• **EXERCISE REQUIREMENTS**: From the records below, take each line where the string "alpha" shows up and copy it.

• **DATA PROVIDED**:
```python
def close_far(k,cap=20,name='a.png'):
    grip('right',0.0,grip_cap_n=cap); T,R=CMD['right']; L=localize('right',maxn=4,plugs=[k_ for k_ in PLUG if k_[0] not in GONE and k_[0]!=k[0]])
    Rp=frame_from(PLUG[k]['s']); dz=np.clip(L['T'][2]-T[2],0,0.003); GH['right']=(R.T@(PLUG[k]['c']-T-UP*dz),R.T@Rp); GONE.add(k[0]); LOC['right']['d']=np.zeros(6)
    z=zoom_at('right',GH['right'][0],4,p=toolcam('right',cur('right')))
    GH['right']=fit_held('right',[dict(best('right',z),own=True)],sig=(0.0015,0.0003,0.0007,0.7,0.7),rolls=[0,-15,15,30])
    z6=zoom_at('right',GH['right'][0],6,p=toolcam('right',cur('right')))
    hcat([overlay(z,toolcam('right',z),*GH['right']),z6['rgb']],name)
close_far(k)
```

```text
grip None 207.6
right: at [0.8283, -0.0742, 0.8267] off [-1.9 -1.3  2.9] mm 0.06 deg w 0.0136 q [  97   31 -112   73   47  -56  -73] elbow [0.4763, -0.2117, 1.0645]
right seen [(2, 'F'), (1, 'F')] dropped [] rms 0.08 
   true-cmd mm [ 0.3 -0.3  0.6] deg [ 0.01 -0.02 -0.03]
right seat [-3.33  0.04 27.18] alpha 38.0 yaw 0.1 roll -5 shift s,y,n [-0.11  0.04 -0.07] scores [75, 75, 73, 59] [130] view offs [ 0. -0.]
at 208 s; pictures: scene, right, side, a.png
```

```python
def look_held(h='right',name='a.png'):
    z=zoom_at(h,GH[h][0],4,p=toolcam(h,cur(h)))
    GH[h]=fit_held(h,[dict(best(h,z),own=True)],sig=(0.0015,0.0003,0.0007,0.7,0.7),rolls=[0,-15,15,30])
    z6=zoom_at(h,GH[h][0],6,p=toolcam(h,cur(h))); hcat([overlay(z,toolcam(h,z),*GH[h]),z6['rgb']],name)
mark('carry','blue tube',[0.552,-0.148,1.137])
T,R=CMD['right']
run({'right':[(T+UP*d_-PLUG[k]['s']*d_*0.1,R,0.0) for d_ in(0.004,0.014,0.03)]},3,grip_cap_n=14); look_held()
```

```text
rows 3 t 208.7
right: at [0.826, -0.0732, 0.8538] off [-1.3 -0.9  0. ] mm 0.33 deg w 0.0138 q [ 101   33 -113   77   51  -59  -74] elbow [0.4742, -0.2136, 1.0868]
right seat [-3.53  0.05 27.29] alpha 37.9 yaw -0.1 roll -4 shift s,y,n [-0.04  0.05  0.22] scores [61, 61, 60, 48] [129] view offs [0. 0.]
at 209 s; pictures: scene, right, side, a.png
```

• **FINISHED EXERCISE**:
right seat [-3.33  0.04 27.18] alpha 38.0 yaw 0.1 roll -5 shift s,y,n [-0.11  0.04 -0.07] scores [75, 75, 73, 59] [130] view offs [ 0. -0.]
right seat [-3.53  0.05 27.29] alpha 37.9 yaw -0.1 roll -4 shift s,y,n [-0.04  0.05  0.22] scores [61, 61, 60, 48] [129] view offs [0. 0.]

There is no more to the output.